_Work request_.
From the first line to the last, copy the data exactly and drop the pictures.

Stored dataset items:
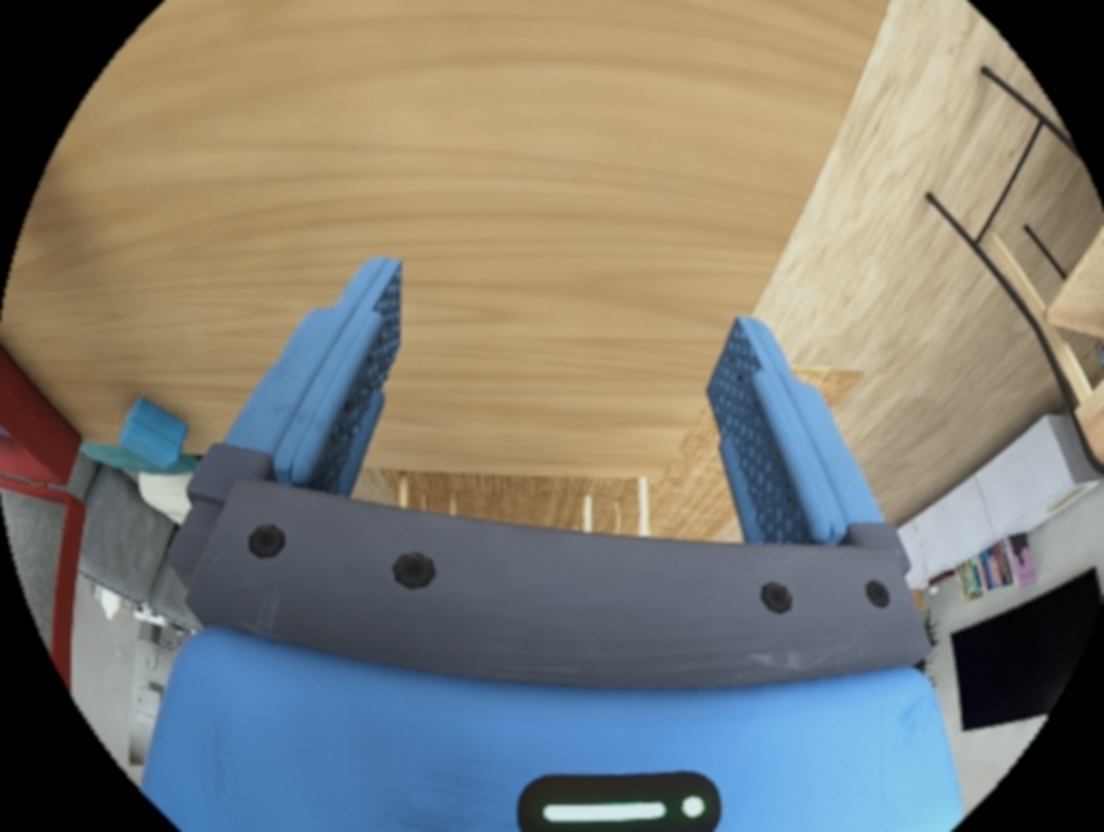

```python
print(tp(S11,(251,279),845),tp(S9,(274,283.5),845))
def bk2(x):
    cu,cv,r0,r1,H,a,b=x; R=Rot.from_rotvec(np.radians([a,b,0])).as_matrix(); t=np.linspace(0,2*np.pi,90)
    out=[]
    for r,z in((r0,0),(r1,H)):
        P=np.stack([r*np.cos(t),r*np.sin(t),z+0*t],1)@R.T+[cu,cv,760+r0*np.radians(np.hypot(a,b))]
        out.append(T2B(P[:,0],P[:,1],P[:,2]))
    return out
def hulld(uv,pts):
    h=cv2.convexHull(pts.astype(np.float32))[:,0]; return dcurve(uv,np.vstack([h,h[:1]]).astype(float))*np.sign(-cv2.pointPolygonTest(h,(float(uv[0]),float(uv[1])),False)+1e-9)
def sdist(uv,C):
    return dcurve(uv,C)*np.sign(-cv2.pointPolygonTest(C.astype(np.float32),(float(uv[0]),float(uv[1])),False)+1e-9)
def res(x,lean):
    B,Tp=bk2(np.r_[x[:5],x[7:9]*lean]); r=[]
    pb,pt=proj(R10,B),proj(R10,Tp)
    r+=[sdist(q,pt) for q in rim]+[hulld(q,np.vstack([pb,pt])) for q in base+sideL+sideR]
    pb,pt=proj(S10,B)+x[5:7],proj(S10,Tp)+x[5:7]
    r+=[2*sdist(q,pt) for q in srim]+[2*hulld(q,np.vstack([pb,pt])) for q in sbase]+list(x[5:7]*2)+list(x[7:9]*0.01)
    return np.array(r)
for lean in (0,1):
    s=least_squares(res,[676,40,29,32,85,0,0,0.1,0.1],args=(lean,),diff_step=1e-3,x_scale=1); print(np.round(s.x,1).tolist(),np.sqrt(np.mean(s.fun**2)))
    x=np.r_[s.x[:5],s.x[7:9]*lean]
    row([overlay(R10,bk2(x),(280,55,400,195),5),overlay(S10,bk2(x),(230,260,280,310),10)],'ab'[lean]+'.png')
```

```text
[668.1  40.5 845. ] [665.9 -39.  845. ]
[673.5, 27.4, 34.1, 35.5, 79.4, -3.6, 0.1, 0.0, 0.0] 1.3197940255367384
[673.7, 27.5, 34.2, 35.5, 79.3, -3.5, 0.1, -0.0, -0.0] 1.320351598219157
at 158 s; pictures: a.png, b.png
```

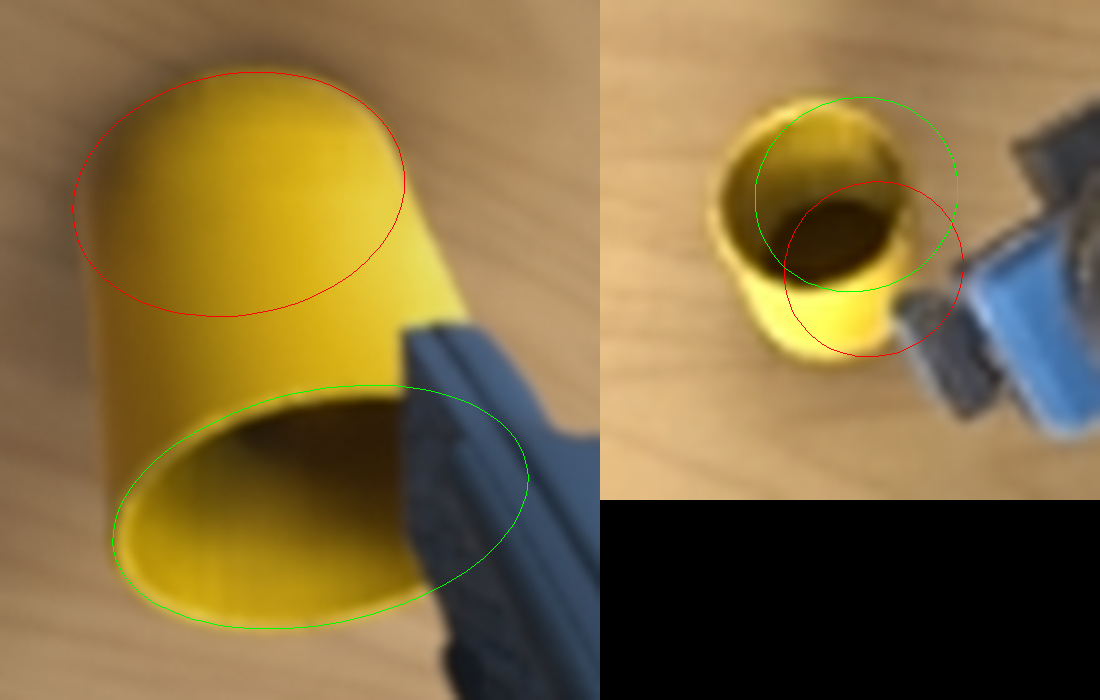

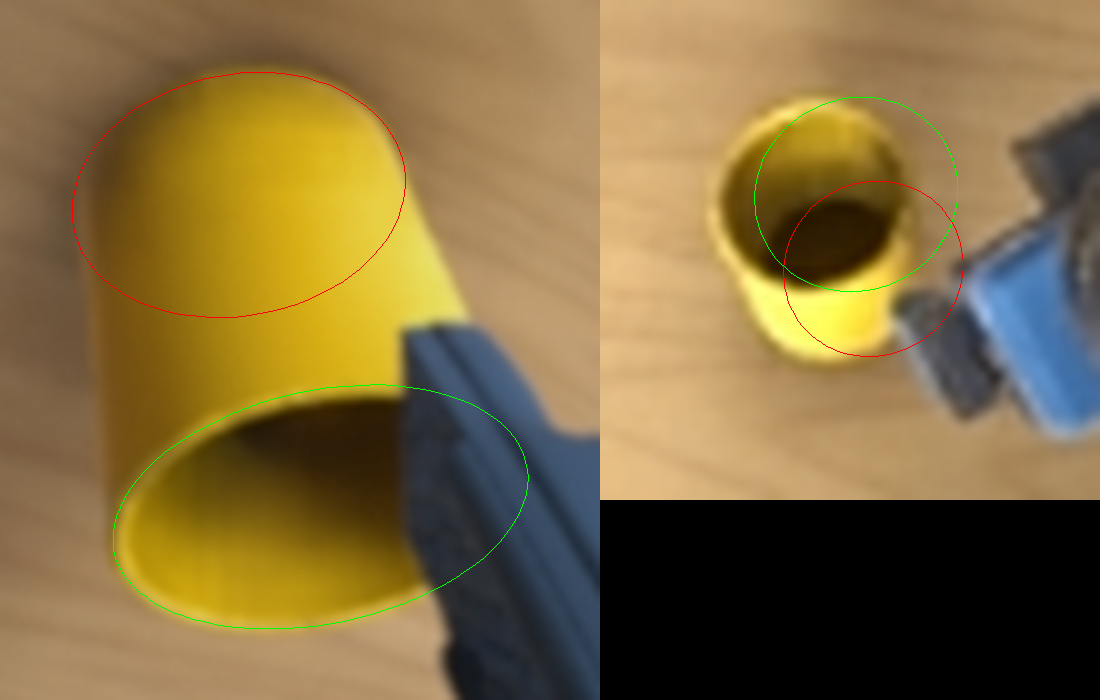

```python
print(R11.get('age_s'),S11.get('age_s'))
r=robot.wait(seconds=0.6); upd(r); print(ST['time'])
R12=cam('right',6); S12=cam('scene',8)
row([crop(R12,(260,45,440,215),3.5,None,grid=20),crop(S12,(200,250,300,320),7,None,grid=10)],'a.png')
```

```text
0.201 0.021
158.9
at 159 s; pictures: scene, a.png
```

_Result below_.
```python
print(tp(S11,(251,279),845),tp(S9,(274,283.5),845))
def bk2(x):
    cu,cv,r0,r1,H,a,b=x; R=Rot.from_rotvec(np.radians([a,b,0])).as_matrix(); t=np.linspace(0,2*np.pi,90)
    out=[]
    for r,z in((r0,0),(r1,H)):
        P=np.stack([r*np.cos(t),r*np.sin(t),z+0*t],1)@R.T+[cu,cv,760+r0*np.radians(np.hypot(a,b))]
        out.append(T2B(P[:,0],P[:,1],P[:,2]))
    return out
def hulld(uv,pts):
    h=cv2.convexHull(pts.astype(np.float32))[:,0]; return dcurve(uv,np.vstack([h,h[:1]]).astype(float))*np.sign(-cv2.pointPolygonTest(h,(float(uv[0]),float(uv[1])),False)+1e-9)
def sdist(uv,C):
    return dcurve(uv,C)*np.sign(-cv2.pointPolygonTest(C.astype(np.float32),(float(uv[0]),float(uv[1])),False)+1e-9)
def res(x,lean):
    B,Tp=bk2(np.r_[x[:5],x[7:9]*lean]); r=[]
    pb,pt=proj(R10,B),proj(R10,Tp)
    r+=[sdist(q,pt) for q in rim]+[hulld(q,np.vstack([pb,pt])) for q in base+sideL+sideR]
    pb,pt=proj(S10,B)+x[5:7],proj(S10,Tp)+x[5:7]
    r+=[2*sdist(q,pt) for q in srim]+[2*hulld(q,np.vstack([pb,pt])) for q in sbase]+list(x[5:7]*2)+list(x[7:9]*0.01)
    return np.array(r)
for lean in (0,1):
    s=least_squares(res,[676,40,29,32,85,0,0,0.1,0.1],args=(lean,),diff_step=1e-3,x_scale=1); print(np.round(s.x,1).tolist(),np.sqrt(np.mean(s.fun**2)))
    x=np.r_[s.x[:5],s.x[7:9]*lean]
    row([overlay(R10,bk2(x),(280,55,400,195),5),overlay(S10,bk2(x),(230,260,280,310),10)],'ab'[lean]+'.png')
```

```text
[668.1  40.5 845. ] [665.9 -39.  845. ]
[673.5, 27.4, 34.1, 35.5, 79.4, -3.6, 0.1, 0.0, 0.0] 1.3197940255367384
[673.7, 27.5, 34.2, 35.5, 79.3, -3.5, 0.1, -0.0, -0.0] 1.320351598219157
at 158 s; pictures: a.png, b.png
```



```python
print(R11.get('age_s'),S11.get('age_s'))
r=robot.wait(seconds=0.6); upd(r); print(ST['time'])
R12=cam('right',6); S12=cam('scene',8)
row([crop(R12,(260,45,440,215),3.5,None,grid=20),crop(S12,(200,250,300,320),7,None,grid=10)],'a.png')
```

```text
0.201 0.021
158.9
at 159 s; pictures: scene, a.png
```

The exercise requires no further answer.